Netarts Bay, Oregon is located just west of Tillamook. This was the second year we met as a group there. Just like last year, we spent the night in a secluded family bayside cabin and hoped to get to the bay at low tide, which was around 6:30 AM, but we slept in and were about 2 hours late. No big thing-- at least there was enough light to take photos!
»»»» Click on the small images to see larger ones !

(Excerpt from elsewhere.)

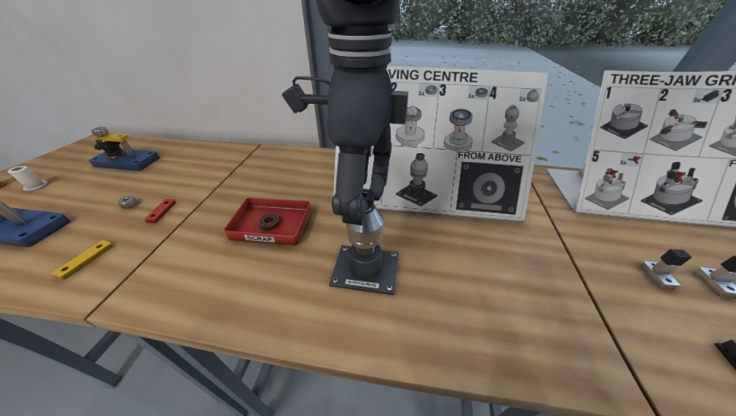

Looking down on Netarts Bay from the town of Netarts. The tide is slowly coming in. There are nearly 500 harbor seals which make their home in this bay. Later, as we waded in the bay, we saw over 100 of them climb onto the sand bar in the distance to sleep.
Amy saying "Would you please put that camera down and help?"
Layn and Rachel
We found 2 of these, and I think they're a crustacean called a cumacean. One fell out of the mouth of a fish as we cleaned it. Tucked underneath is its slender abdomen.
Large shells were ideal for holding small organisms for photographs. This one contains a small seastar, crab, several sculpins (possibly fluffy sculpins Oligocottus snyderi), a penpoint gunnel Apodichthys flavidus, and a small clam.
Kelp crab Pugettia producta
Jay and moon snail Polinices lewisii. This is our largest intertidal snail. It is a pure carnivore and feeds by drilling holes in clams and sucking out their tissue.
Moon snail close-up
Shrimp and sculpins were especially numerous. This may be the tidepool sculpin Oligocottus maculosus.
Within 1-1/2 hours, all of the exposed intertidal areas in the first photo were covered with water, and boats were moving into the area. This productive and scenic bay is enjoyed by many people and we were glad to be among them.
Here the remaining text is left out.